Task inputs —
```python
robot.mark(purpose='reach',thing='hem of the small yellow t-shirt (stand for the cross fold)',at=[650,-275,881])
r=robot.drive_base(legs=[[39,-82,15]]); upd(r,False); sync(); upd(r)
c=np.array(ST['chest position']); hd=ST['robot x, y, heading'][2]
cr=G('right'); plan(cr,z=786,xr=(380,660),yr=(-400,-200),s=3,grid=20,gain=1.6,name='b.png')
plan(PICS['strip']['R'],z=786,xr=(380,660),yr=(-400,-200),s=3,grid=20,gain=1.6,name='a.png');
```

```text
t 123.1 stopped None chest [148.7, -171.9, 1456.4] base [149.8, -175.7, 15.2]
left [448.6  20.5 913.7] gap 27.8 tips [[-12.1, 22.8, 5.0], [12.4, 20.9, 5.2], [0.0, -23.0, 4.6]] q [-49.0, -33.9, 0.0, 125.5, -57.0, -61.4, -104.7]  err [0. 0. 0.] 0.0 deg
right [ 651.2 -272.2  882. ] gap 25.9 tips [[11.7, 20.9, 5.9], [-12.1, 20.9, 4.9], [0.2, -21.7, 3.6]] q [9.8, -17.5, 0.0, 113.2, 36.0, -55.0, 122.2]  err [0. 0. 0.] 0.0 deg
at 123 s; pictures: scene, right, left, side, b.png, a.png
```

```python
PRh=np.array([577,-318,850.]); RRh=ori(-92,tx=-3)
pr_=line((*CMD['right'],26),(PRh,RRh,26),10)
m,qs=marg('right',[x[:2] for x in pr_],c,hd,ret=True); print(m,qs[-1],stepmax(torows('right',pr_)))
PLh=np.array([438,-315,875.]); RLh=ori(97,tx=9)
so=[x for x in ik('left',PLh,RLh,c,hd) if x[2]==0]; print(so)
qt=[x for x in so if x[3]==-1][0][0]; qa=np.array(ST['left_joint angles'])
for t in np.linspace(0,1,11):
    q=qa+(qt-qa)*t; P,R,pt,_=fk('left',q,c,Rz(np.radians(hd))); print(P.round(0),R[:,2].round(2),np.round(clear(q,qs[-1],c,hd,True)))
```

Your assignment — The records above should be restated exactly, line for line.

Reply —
```python
robot.mark(purpose='reach',thing='hem of the small yellow t-shirt (stand for the cross fold)',at=[650,-275,881])
r=robot.drive_base(legs=[[39,-82,15]]); upd(r,False); sync(); upd(r)
c=np.array(ST['chest position']); hd=ST['robot x, y, heading'][2]
cr=G('right'); plan(cr,z=786,xr=(380,660),yr=(-400,-200),s=3,grid=20,gain=1.6,name='b.png')
plan(PICS['strip']['R'],z=786,xr=(380,660),yr=(-400,-200),s=3,grid=20,gain=1.6,name='a.png');
```

```text
t 123.1 stopped None chest [148.7, -171.9, 1456.4] base [149.8, -175.7, 15.2]
left [448.6  20.5 913.7] gap 27.8 tips [[-12.1, 22.8, 5.0], [12.4, 20.9, 5.2], [0.0, -23.0, 4.6]] q [-49.0, -33.9, 0.0, 125.5, -57.0, -61.4, -104.7]  err [0. 0. 0.] 0.0 deg
right [ 651.2 -272.2  882. ] gap 25.9 tips [[11.7, 20.9, 5.9], [-12.1, 20.9, 4.9], [0.2, -21.7, 3.6]] q [9.8, -17.5, 0.0, 113.2, 36.0, -55.0, 122.2]  err [0. 0. 0.] 0.0 deg
at 123 s; pictures: scene, right, left, side, b.png, a.png
```

```python
PRh=np.array([577,-318,850.]); RRh=ori(-92,tx=-3)
pr_=line((*CMD['right'],26),(PRh,RRh,26),10)
m,qs=marg('right',[x[:2] for x in pr_],c,hd,ret=True); print(m,qs[-1],stepmax(torows('right',pr_)))
PLh=np.array([438,-315,875.]); RLh=ori(97,tx=9)
so=[x for x in ik('left',PLh,RLh,c,hd) if x[2]==0]; print(so)
qt=[x for x in so if x[3]==-1][0][0]; qa=np.array(ST['left_joint angles'])
for t in np.linspace(0,1,11):
    q=qa+(qt-qa)*t; P,R,pt,_=fk('left',q,c,Rz(np.radians(hd))); print(P.round(0),R[:,2].round(2),np.round(clear(q,qs[-1],c,hd,True)))
```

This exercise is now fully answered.